Pro-E.2.9 — Response to Con-D.2.9 (Domain Demarcation)#

Impact: E (Moderate) — Partially resolved.

The reply addresses the critique’s strongest example directly: poverty. Nobody born into poverty is responsible for being born into poverty. The domain structure shows precisely why someone else’s prior innovation failure is responsible. Whether the failed innovation call was directed at a rich person, a poor person, or a middle-class person does not matter. The fact that anyone is born into extreme poverty documents that someone prior in human history failed to distribute wealth in a way that prevents this outcome.

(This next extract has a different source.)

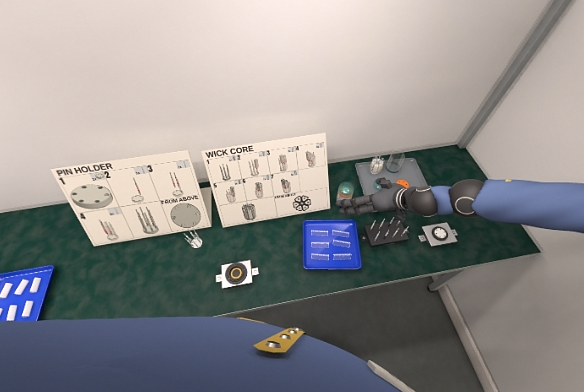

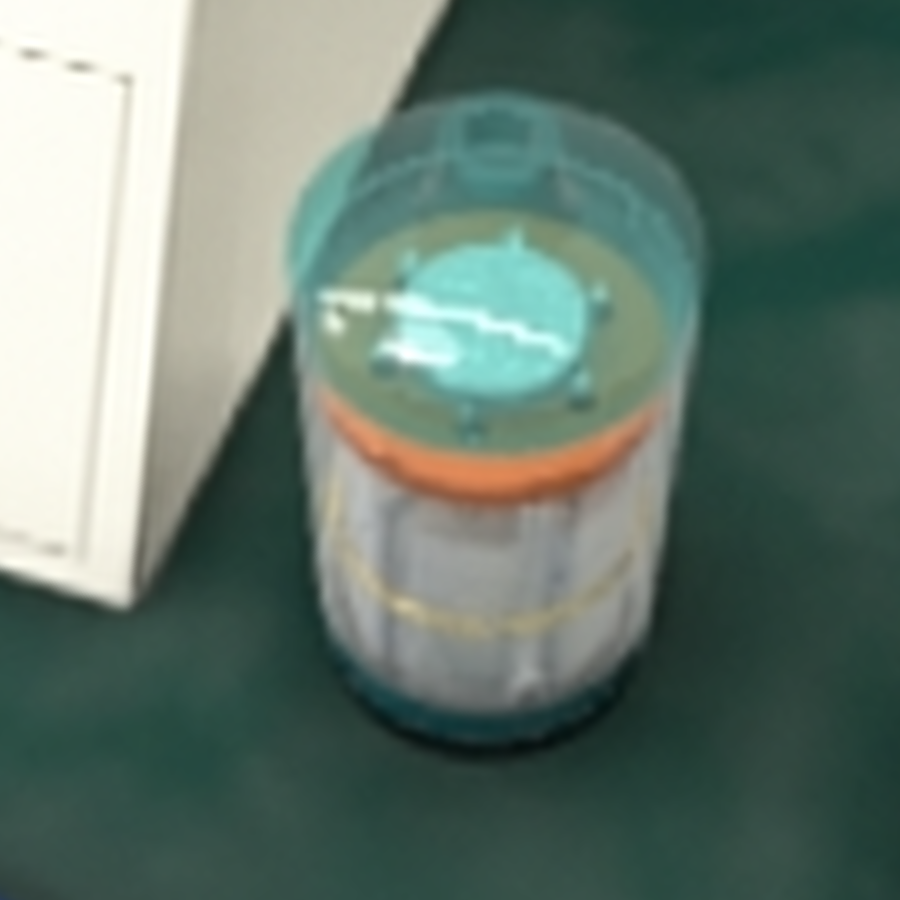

The domain partition supports the theodicy for this case: poverty is evidence of prior innovation failure (D_free/D_inno) by other humans. The person born into poverty is in D_f with respect to their initial condition. Responsibility is correctly assigned to prior innovators who failed, not to the person born into the consequences.

On the formal demarcation criterion: The critique is correct that a formal criterion for D_f vs. D_free assignment is needed. This is noted as a TODO for future formal development, likely engaging with the capabilities literature (Sen 1999, Nussbaum 2011) and Frankfurt-style analysis. However, the lack of a complete formal criterion does not refute the structural argument: the three domains exist as conceptual categories even if their boundaries are fuzzy in practice, analogous to the fuzzy boundary between “day” and “night” (twilight) that does not undermine the distinction.

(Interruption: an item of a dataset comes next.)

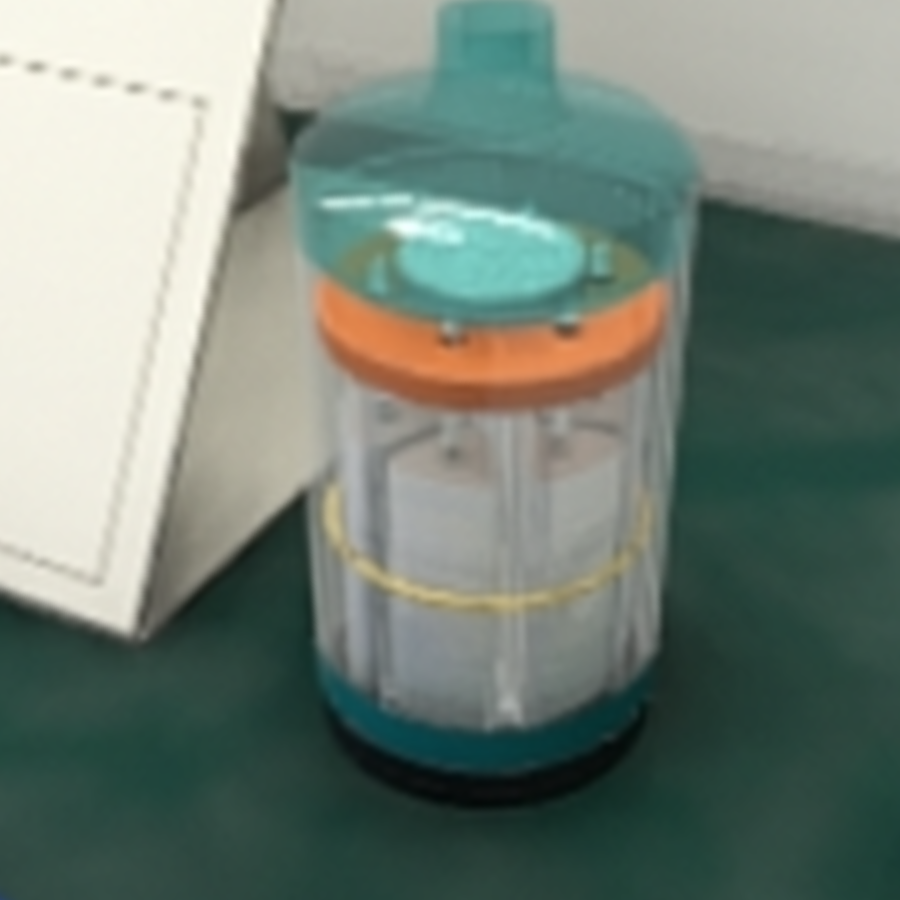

Remaining gap: The formal demarcation criterion is genuinely missing. The poverty example demonstrates that the partition works for clear cases, but the grey zone (partially constrained choices) lacks formal treatment. th5’s unfalsifiability charge is mitigated for clear cases but stands for boundary cases.

Why Impact E: The poverty resolution is strong for the most common objection case, but the general formal criterion is deferred. The theodicy works structurally for clear D_f/D_free cases; the boundary formalization is future work.